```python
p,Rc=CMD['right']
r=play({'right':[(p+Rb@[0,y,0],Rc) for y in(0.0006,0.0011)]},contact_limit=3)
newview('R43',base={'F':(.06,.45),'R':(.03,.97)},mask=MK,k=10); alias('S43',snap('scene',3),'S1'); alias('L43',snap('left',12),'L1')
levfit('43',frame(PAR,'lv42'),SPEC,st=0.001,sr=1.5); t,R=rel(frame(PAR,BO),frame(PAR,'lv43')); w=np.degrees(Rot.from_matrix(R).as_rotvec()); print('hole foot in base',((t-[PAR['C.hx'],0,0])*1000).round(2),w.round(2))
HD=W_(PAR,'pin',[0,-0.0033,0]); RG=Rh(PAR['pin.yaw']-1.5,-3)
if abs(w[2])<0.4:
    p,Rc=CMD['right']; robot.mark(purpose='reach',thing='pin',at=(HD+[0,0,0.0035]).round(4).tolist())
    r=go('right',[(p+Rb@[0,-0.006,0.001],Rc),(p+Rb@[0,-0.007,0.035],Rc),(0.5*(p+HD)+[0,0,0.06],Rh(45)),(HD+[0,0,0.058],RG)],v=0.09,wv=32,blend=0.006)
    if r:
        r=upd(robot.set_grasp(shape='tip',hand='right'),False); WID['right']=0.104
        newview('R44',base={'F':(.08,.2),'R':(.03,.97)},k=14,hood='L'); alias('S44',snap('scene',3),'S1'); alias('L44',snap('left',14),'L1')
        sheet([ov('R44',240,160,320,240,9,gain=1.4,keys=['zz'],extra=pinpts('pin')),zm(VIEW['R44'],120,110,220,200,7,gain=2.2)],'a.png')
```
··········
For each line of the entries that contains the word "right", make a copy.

p,Rc=CMD['right']
r=play({'right':[(p+Rb@[0,y,0],Rc) for y in(0.0006,0.0011)]},contact_limit=3)
    p,Rc=CMD['right']; robot.mark(purpose='reach',thing='pin',at=(HD+[0,0,0.0035]).round(4).tolist())
    r=go('right',[(p+Rb@[0,-0.006,0.001],Rc),(p+Rb@[0,-0.007,0.035],Rc),(0.5*(p+HD)+[0,0,0.06],Rh(45)),(HD+[0,0,0.058],RG)],v=0.09,wv=32,blend=0.006)
        r=upd(robot.set_grasp(shape='tip',hand='right'),False); WID['right']=0.104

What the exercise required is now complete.